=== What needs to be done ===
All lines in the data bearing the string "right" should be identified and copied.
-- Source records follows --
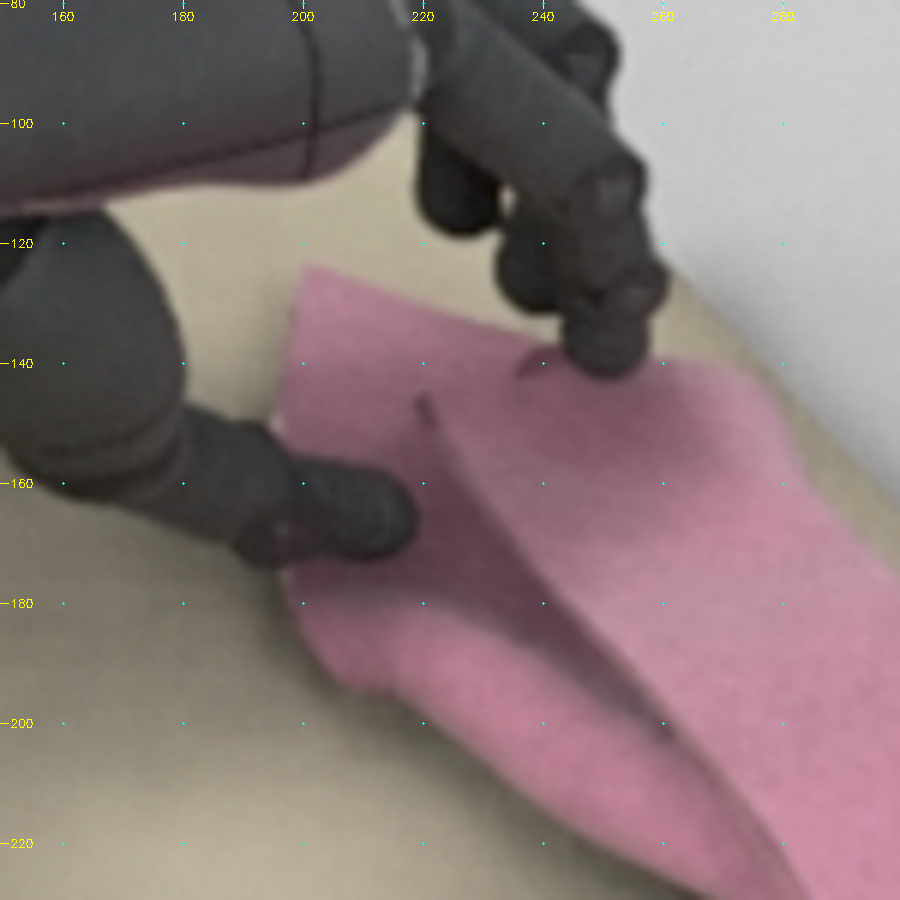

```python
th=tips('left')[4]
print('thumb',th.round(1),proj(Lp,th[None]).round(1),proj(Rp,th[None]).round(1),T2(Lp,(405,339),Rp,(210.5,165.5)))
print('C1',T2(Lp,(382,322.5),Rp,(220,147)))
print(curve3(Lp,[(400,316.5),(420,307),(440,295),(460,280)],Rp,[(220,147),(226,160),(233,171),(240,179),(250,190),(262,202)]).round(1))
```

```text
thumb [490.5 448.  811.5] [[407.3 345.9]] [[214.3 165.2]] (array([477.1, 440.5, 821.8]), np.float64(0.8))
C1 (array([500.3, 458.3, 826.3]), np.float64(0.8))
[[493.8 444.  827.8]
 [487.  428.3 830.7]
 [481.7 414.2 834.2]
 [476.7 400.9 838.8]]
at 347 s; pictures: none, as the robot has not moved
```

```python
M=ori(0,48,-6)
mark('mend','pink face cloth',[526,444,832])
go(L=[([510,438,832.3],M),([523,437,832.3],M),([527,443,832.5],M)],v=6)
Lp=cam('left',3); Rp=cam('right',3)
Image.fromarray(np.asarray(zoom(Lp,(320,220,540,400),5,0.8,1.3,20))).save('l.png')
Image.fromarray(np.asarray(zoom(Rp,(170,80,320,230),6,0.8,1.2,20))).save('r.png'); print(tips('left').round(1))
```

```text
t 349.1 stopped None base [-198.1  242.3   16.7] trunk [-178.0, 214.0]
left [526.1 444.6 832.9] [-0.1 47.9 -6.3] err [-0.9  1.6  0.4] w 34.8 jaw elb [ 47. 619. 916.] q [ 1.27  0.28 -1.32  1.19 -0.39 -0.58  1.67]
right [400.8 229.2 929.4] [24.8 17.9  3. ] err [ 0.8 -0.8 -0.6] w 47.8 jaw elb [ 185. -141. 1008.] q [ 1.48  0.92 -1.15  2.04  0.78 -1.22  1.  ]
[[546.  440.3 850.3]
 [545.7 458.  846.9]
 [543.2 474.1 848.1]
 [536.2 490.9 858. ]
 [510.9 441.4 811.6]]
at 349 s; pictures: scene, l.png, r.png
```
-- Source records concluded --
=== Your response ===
Lp=cam('left',3); Rp=cam('right',3)
right [400.8 229.2 929.4] [24.8 17.9  3. ] err [ 0.8 -0.8 -0.6] w 47.8 jaw elb [ 185. -141. 1008.] q [ 1.48  0.92 -1.15  2.04  0.78 -1.22  1.  ]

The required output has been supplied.